В ландо Шарко сидел рядом со мной, временами держа меня за руку, несмотря на то что профессора Дебов и Штраус сидели напротив и смотрели на нас почтительно, но с возмущением. Я спросила их, бывали ли они на представлениях с моим участием, они в один голос ответили «да» (почти одновременно кивнув), и я спросила об их впечатлениях. Профессор Дебов ответил, что был настолько занят записью комментариев профессора Шарко, имеющих огромную и совершенно уникальную научную ценность, что почти не подымал глаз и потому не хотел бы высказываться обо мне и о моей роли в происходившем. Притворщик, — возразила я дружелюбно, — этого комментария они не записали, — повернулась и увидела мимолетную улыбку на губах Шарко; мы въехали на мост. Раньше здесь была только паромная переправа.

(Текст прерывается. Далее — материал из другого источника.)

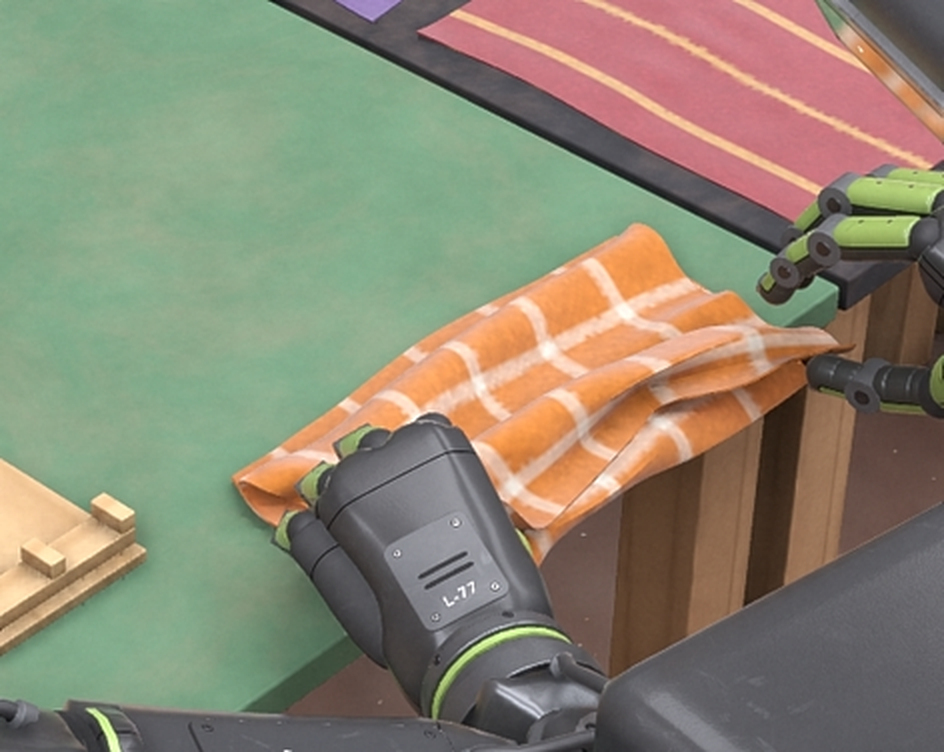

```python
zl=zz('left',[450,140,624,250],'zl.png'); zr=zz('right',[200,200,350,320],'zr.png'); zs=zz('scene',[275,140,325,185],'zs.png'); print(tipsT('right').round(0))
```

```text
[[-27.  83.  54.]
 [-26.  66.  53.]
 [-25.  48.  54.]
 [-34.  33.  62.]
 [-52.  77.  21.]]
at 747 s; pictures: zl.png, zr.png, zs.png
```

Мост пересекал реку Кюр. У меня перехватило дыхание.
Около 16.30 мы прибыли в маленькую гостиницу «Auberge des Aettons».
Шарко никогда не был религиозен, даже напротив, в определенные периоды жизни отличался нетерпимостью и за ужином говорил об археологии, истории, высоких искусствах и ботанике. Что мы будем делать, спросила я у него напрямик, полностью игнорируя сидевших за нашим столом двух нотариусов. Шарко тут же велел профессорам Дебову и Штраусу отправляться на вечернюю прогулку вокруг озера. Они поклонились в знак согласия и удалились; я знаю, что они были готовы меня убить.
Это был последний вечер. Начался он именно так.
Комната Шарко в гостинице «Обеж Сетон» была обставлена очень просто: стол, два стула, кувшин для воды, таз для мытья, нечто, что я определила как салфетку для умывания, и кровать. Я часто представляла себе место, которое можно было бы назвать комнатой любви, но оно было чище, не столь обшарпанным, масштабнее — пусть не по размеру, но по духу — и чище! Меблировка такой комнаты виделась мне как-то неопределенно: вероятно, кровать, возможно балдахин, я представляла себе некий свет, не имевший конкретного источника, или темноту, которая не отделяет влюбленных друг от друга.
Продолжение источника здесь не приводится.